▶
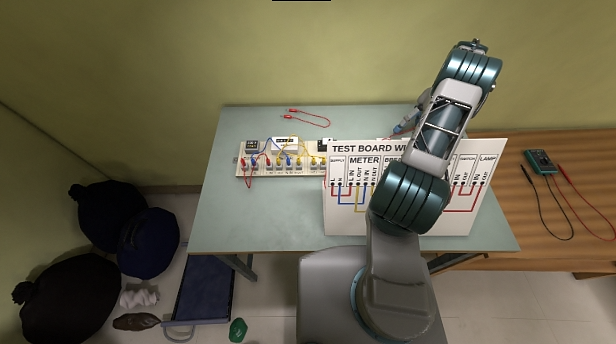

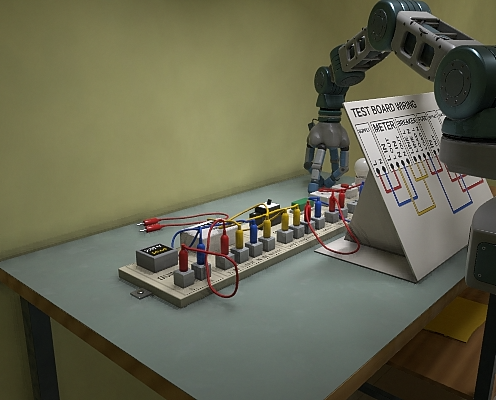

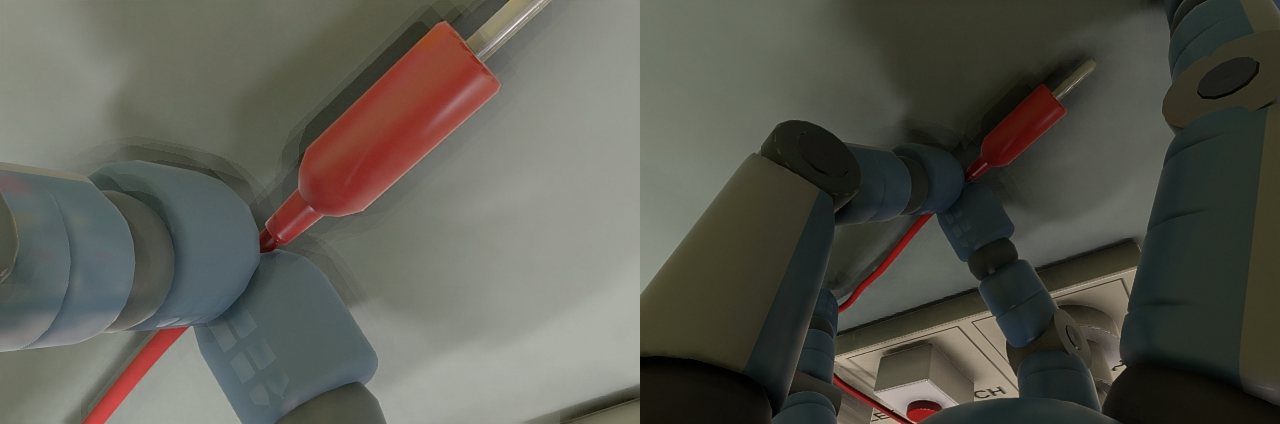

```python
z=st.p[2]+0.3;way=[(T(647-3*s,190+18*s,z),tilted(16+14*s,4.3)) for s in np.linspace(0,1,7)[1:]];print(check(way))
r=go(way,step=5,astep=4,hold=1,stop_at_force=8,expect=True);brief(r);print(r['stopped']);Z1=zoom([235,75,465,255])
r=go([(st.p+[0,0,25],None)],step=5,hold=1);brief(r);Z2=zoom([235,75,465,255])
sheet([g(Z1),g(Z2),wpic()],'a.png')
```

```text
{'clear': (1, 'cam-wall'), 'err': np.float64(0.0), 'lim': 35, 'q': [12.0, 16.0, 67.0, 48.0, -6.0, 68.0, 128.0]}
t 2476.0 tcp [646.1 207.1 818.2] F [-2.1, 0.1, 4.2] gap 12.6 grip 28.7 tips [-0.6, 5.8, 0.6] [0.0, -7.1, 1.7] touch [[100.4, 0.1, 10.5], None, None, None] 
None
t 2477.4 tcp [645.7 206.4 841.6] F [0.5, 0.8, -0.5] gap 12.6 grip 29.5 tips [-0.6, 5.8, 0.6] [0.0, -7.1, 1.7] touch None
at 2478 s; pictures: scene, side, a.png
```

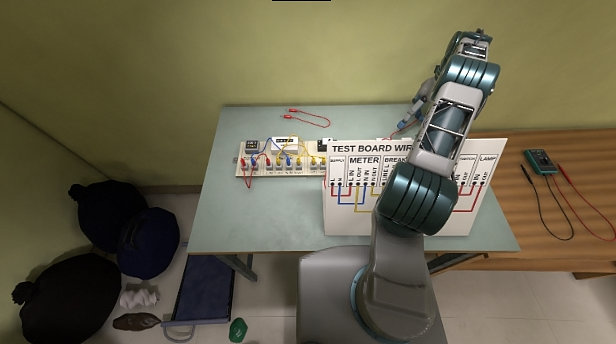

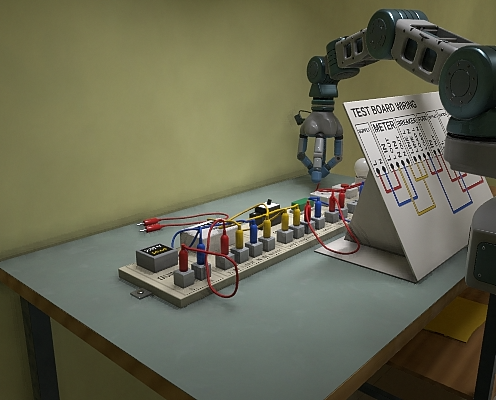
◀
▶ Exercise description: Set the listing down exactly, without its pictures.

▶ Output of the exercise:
```python
z=st.p[2]+0.3;way=[(T(647-3*s,190+18*s,z),tilted(16+14*s,4.3)) for s in np.linspace(0,1,7)[1:]];print(check(way))
r=go(way,step=5,astep=4,hold=1,stop_at_force=8,expect=True);brief(r);print(r['stopped']);Z1=zoom([235,75,465,255])
r=go([(st.p+[0,0,25],None)],step=5,hold=1);brief(r);Z2=zoom([235,75,465,255])
sheet([g(Z1),g(Z2),wpic()],'a.png')
```

```text
{'clear': (1, 'cam-wall'), 'err': np.float64(0.0), 'lim': 35, 'q': [12.0, 16.0, 67.0, 48.0, -6.0, 68.0, 128.0]}
t 2476.0 tcp [646.1 207.1 818.2] F [-2.1, 0.1, 4.2] gap 12.6 grip 28.7 tips [-0.6, 5.8, 0.6] [0.0, -7.1, 1.7] touch [[100.4, 0.1, 10.5], None, None, None] 
None
t 2477.4 tcp [645.7 206.4 841.6] F [0.5, 0.8, -0.5] gap 12.6 grip 29.5 tips [-0.6, 5.8, 0.6] [0.0, -7.1, 1.7] touch None
at 2478 s; pictures: scene, side, a.png
```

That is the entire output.